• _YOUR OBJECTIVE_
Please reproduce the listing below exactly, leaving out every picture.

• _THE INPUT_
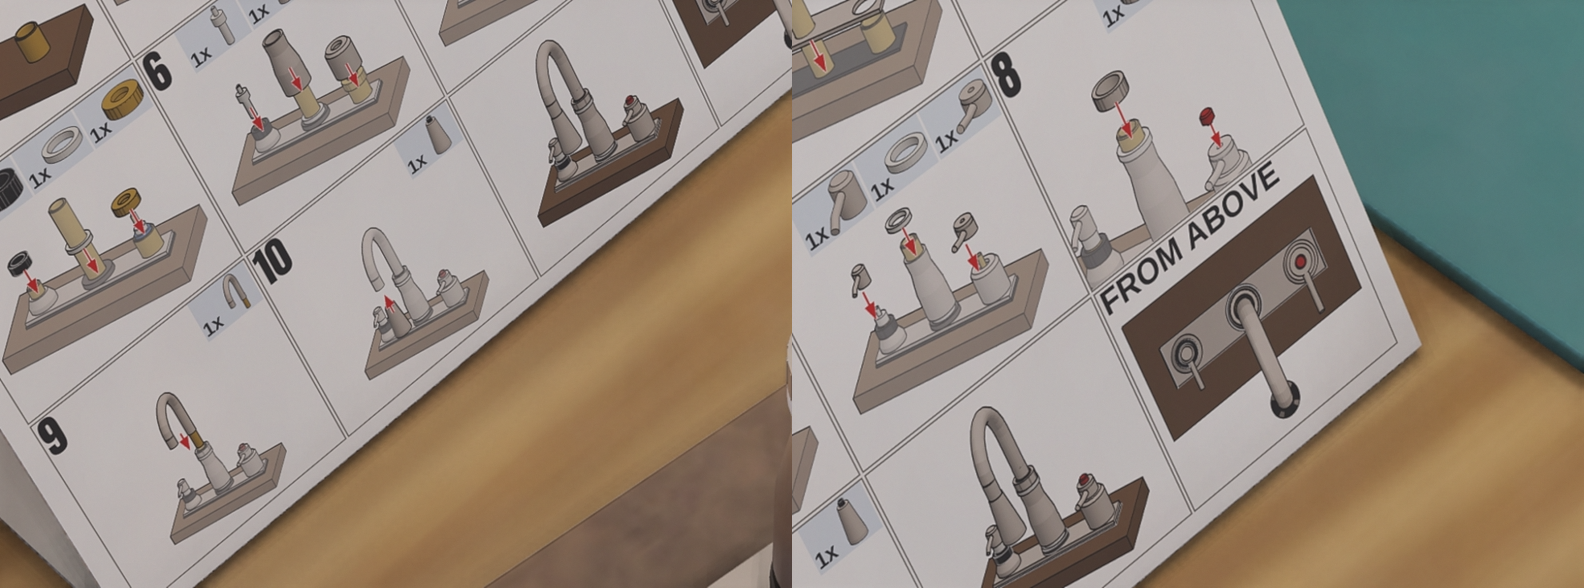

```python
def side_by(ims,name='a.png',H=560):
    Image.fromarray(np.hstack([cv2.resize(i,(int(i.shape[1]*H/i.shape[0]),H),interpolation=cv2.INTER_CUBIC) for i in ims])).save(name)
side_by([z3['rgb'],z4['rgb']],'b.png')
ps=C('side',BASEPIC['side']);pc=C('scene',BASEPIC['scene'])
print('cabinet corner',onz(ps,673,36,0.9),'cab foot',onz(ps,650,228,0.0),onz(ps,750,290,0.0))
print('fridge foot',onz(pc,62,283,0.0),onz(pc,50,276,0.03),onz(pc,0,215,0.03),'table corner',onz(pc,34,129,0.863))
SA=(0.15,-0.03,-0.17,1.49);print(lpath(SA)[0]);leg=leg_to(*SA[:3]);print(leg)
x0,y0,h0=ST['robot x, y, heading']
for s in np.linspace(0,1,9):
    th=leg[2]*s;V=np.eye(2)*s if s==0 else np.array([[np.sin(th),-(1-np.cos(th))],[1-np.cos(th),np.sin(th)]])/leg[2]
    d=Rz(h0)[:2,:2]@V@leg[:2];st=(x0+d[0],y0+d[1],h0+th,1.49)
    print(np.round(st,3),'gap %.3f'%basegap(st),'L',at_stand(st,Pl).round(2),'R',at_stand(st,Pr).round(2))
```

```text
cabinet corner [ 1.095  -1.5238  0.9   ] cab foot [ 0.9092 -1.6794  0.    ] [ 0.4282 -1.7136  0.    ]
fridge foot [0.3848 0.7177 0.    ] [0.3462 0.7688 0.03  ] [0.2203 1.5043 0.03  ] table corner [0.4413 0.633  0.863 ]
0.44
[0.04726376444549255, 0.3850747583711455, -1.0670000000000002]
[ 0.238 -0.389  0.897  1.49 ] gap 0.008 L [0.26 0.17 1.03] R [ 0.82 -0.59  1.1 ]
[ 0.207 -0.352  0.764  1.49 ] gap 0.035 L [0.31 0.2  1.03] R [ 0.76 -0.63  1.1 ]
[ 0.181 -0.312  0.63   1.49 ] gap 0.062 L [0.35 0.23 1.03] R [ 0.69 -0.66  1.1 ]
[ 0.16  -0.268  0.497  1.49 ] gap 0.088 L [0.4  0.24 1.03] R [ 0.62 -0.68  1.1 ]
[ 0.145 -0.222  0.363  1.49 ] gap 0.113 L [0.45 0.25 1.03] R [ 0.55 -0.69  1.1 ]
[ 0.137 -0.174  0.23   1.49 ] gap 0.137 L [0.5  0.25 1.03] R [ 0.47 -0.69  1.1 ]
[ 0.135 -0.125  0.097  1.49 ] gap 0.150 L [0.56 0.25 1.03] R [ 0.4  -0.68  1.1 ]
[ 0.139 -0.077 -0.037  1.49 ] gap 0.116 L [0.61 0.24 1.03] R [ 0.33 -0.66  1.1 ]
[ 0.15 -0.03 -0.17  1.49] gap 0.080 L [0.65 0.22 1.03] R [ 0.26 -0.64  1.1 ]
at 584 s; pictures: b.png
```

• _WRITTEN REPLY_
```python
def side_by(ims,name='a.png',H=560):
    Image.fromarray(np.hstack([cv2.resize(i,(int(i.shape[1]*H/i.shape[0]),H),interpolation=cv2.INTER_CUBIC) for i in ims])).save(name)
side_by([z3['rgb'],z4['rgb']],'b.png')
ps=C('side',BASEPIC['side']);pc=C('scene',BASEPIC['scene'])
print('cabinet corner',onz(ps,673,36,0.9),'cab foot',onz(ps,650,228,0.0),onz(ps,750,290,0.0))
print('fridge foot',onz(pc,62,283,0.0),onz(pc,50,276,0.03),onz(pc,0,215,0.03),'table corner',onz(pc,34,129,0.863))
SA=(0.15,-0.03,-0.17,1.49);print(lpath(SA)[0]);leg=leg_to(*SA[:3]);print(leg)
x0,y0,h0=ST['robot x, y, heading']
for s in np.linspace(0,1,9):
    th=leg[2]*s;V=np.eye(2)*s if s==0 else np.array([[np.sin(th),-(1-np.cos(th))],[1-np.cos(th),np.sin(th)]])/leg[2]
    d=Rz(h0)[:2,:2]@V@leg[:2];st=(x0+d[0],y0+d[1],h0+th,1.49)
    print(np.round(st,3),'gap %.3f'%basegap(st),'L',at_stand(st,Pl).round(2),'R',at_stand(st,Pr).round(2))
```

```text
cabinet corner [ 1.095  -1.5238  0.9   ] cab foot [ 0.9092 -1.6794  0.    ] [ 0.4282 -1.7136  0.    ]
fridge foot [0.3848 0.7177 0.    ] [0.3462 0.7688 0.03  ] [0.2203 1.5043 0.03  ] table corner [0.4413 0.633  0.863 ]
0.44
[0.04726376444549255, 0.3850747583711455, -1.0670000000000002]
[ 0.238 -0.389  0.897  1.49 ] gap 0.008 L [0.26 0.17 1.03] R [ 0.82 -0.59  1.1 ]
[ 0.207 -0.352  0.764  1.49 ] gap 0.035 L [0.31 0.2  1.03] R [ 0.76 -0.63  1.1 ]
[ 0.181 -0.312  0.63   1.49 ] gap 0.062 L [0.35 0.23 1.03] R [ 0.69 -0.66  1.1 ]
[ 0.16  -0.268  0.497  1.49 ] gap 0.088 L [0.4  0.24 1.03] R [ 0.62 -0.68  1.1 ]
[ 0.145 -0.222  0.363  1.49 ] gap 0.113 L [0.45 0.25 1.03] R [ 0.55 -0.69  1.1 ]
[ 0.137 -0.174  0.23   1.49 ] gap 0.137 L [0.5  0.25 1.03] R [ 0.47 -0.69  1.1 ]
[ 0.135 -0.125  0.097  1.49 ] gap 0.150 L [0.56 0.25 1.03] R [ 0.4  -0.68  1.1 ]
[ 0.139 -0.077 -0.037  1.49 ] gap 0.116 L [0.61 0.24 1.03] R [ 0.33 -0.66  1.1 ]
[ 0.15 -0.03 -0.17  1.49] gap 0.080 L [0.65 0.22 1.03] R [ 0.26 -0.64  1.1 ]
at 584 s; pictures: b.png
```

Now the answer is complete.